No palco, os integrantes da banda circulavam despojados entre vasos com palmeiras e colunas gregas, principalmente o guitarrista, James Richardson, trajando chapéu pontudo de mago e uma cueca boxer preta. A banda não é de vibrar e se apresenta num tom sereno, fazendo poucas intervenções com a plateia que curte “viajando” no som. Andrew foi o que mais movimentou no palco e chegou a pedir para que o público batesse palmas. Do trabalho lançado neste ano, Little Dark Age, tocaram a faixa que dá nome ao álbum mais “When You Die”, “James” e “Me and Michael”.

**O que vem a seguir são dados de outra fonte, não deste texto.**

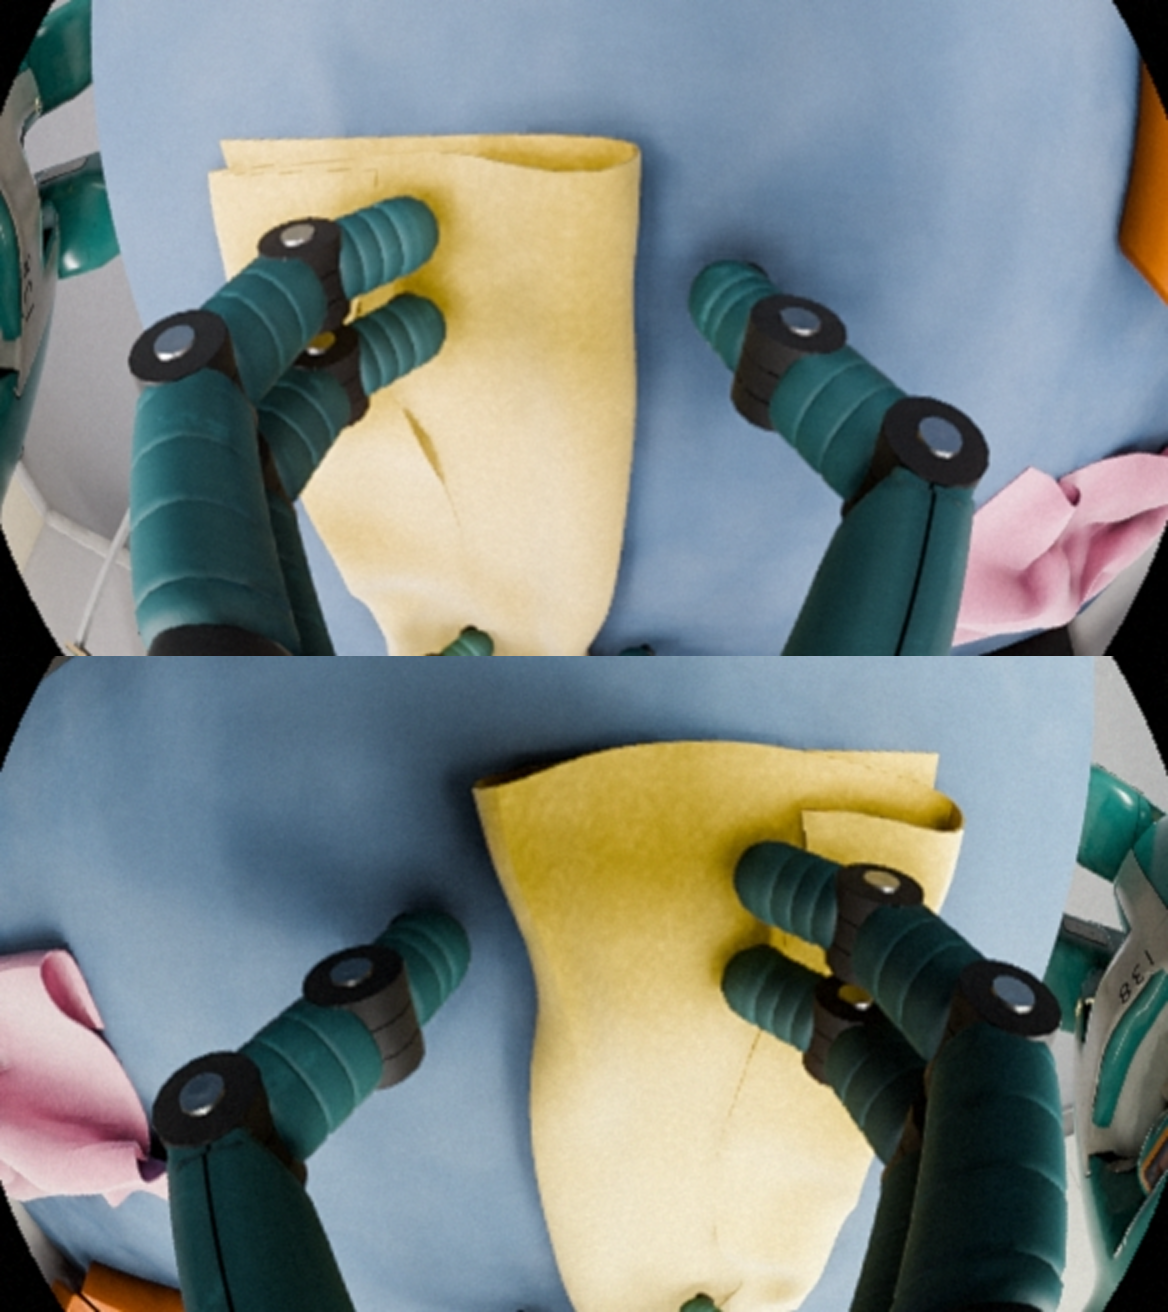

E no intervalo dos shows principais, atrações nacionais se apresentavam no Palco Jukebox. O Terno, Liniker, Tropkillaz mais Céu e Superbanda tocavam as músicas escolhidas pelo público. Sem dúvida, a mais interpretada foi “The Less I Know the Better” da “banda-sensação” do público do festival, o Tame Impala.

Liniker
Set list Letrux: “Vai Render”, “Ninguém Perguntou Por Você”, “Puro Disfarce”, “Coisa Banho de Mar”, “Amoruim”, “Ex-Factor”, “5 Years Old”, “Hypnotized”, “Que Estrago”, “Além de Cavalos”, “Flerte Revival” e “Noite Estranha, Geral Sentiu”.
Set list Mallu Magalhães e Tim Bernardes: “Cais”, “A História Mais Velha do Mundo”, “Recomeçar”, “Navegador”, “Quis Mudar”, “It’s All Over Now, Baby Blue/Negro Amor”, “Volta”, “Olha Só, Moreno”, “Nó”, “Ela”, “Não”, “Por Que Você Faz Assim Comigo?”, “Melhor do Que Parece”, “Velha e Louca”, “Culpa”, “Mais Ninguém” e “Será Que Um Dia”.
Set list At the Drive-In: “Arcarsenal”, “Governed By Contagious”, “Sleepwalk Capsules”, “Hostage Stamps”, “Invalid Litter Dept”, “Enfilade”, “No Wolf Like Present”, “Pattern Against User” e “One Armed Scissor”.
Set list Death Cab For Cutie: “I Dreamt We Spoke Again”, “Summer Years”, “The Ghosts Of Beverly Drive”, “Photobooth”, “Title And Registration”, “Gold Rush”, “Crooked Teeth”, “I Will Follow You Into The Dark”, “Black Sun”, “Northern Lights”, “Cath…”, “Soul Meets Body” e “Transatlanticism”.
Set List MGMT: “When You Die”, “Time To Pretend”, “Alien Days”, “Little Dark Age”, “James”, “Flash Delirium”, “Me And Michael”, “Kids”, “Electric Feel” e “The Youth”.
Set list Blondie: “”One Way Or Another”, “Doom Or Destiny”, “Fun”, “Call Me”, “Rapture”, “Maria”, “The Tide Is High”, “Long Time”, “Atomic”, “Heart Of Glass” e “Dreaming”.
Set list Lorde: “Sober”, “Homemade Dynamite”, “Tennis Court”, “Magnets”, “Buzzcut Season”, “Hard Feelings”, “Ribs”, “The Louvre”, “Writer In The Dark”, “Liability”, “Sober II (Melodrama)”, “Supercut”, “Royals”, “Perfect Places”, “Team” e “Green Light”.